Account Aggregators-New Entrant in Banking Arena
The Reserve Bank of India’s (RBI) Account Aggregator (AA) Framework went live on 2nd September 2021 with eight major banks joining the network which includes State Bank of India (SBI), ICICI Bank, Axis Bank, IDFC First Bank, Kotak Mahindra Bank, HDFC Bank, IndusInd Bank, and Federal Bank. Earlier, Reserve Bank of India (RBI) had already granted licenses to four entities to work as Account Aggregators which included CAMS FinServ, Cookiejar Technologies (Product named Finvu), FinSec AA Solutions Private (OneMoney) and National E-Governance Services Asset Data. Three more have received in-principle approval (PhonePe, Perfios, Yodlee), and some more are in different stages of application.
Let us understand what exactly Account Aggregator Framework is:
As per Master Directions issued by RBI in 2016, Account Aggregator means a non-banking financial company as defined in sub-clause (iii) of clause (f) of section 45-I of the RBI Act that undertakes the business of an account aggregator, for a fee or otherwise. The business of account aggregator is defined as : business of an account aggregator” means the business of providing under a contract, the service of retrieving or collecting information of its customer pertaining to such financial assets, as may be specified by RBI from time to time and consolidating, organizing and presenting such information to the customer or any other person as per the instructions of the customer, provided the consolidated statement/ report of the financial assets of the customers, shall not be the property of the Account Aggregator, for any further use. The consolidated statement/ report will be only for use of the customer. The financial assets as per RBI at present include the following:
- Bank deposits including fixed deposits, saving deposits, recurring deposits and current deposits, b. Deposits with NBFCs
- Structured Investment Product (SIP)
- Commercial Paper (CP)
- Certificate of Deposit (CD)
- Government Securities (Tradable)
- Equity Shares
- Bonds
- Debentures
- Mutual Fund Units
- ETFs
- Indian Depository Receipts
- CIS (Collective Investment Schemes) units
- Alternate Investment Funds (AIF) units
- Insurance Policies
- Balances under the National Pension System (NPS)

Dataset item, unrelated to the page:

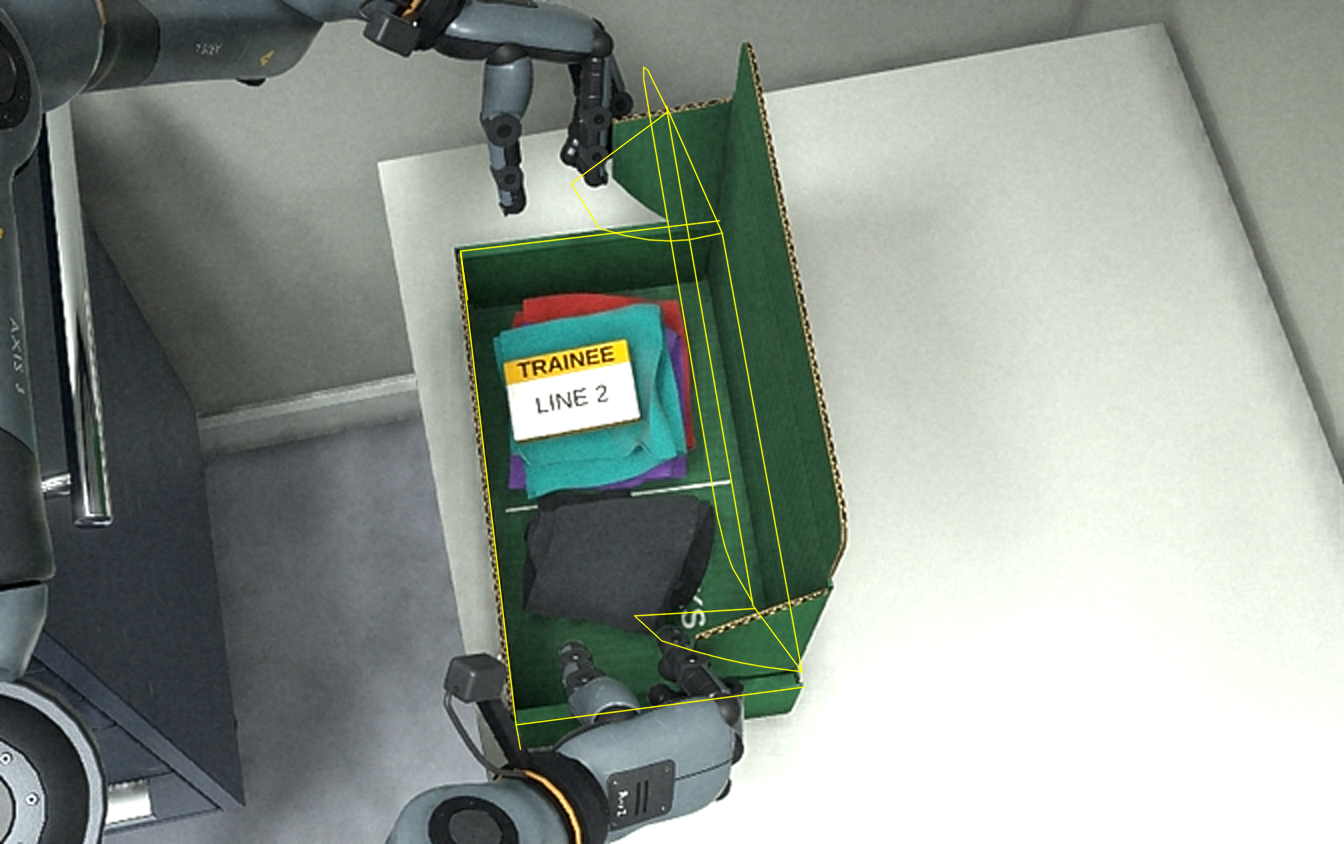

- Units of Infrastructure Investment Trusts
- Units of Real Estate Investment Trusts
- Any other asset as may be identified by RBI from time to time;
From the foregoing let us understand the key elements of this framework:
- Account Aggregator is a NBFC registered with RBI for undertaking the business of account aggregator.
- Account Aggregator collects financial information of a person with his consent direct from the institutions where it resides and then shares it onwards with the entity as per authorization of that person. For example, when you apply for loan from a bank, you can ask an account aggregator to collect information about all your bank accounts and other financial assets like your investment in mutual funds, insurance policies etc. from the concerned institutions and share the same with the bank from where you are seeking loan. Since the account aggregator sources the information direct from concerned institutions like your banker, mutual fund company etc. the information given by the account aggregator will be deemed authentic. You as a loan seeker will be benefitted as you need not submit bulky papers to your proposed lender as the system works only electronically. The proposed lender also need not worry about fake documents. Since the system works electronically, it reduces costs and saves time. Of course, account aggregator will charge his fee either from proposed lender or from you as per its business model.
- The account aggregator system has three components: Financial Information User (FIU), Financial Information Provider (FIP) and Account Aggregator (AA). FIU which in the above example is a proposed lender seeks information from FIP which can be bank or Mutual Fund Company and these provide the information and AA is the intermediary acting under the instruction of loan seeker which has signed with AA to fetch the information from FIP and pass it on to FIU.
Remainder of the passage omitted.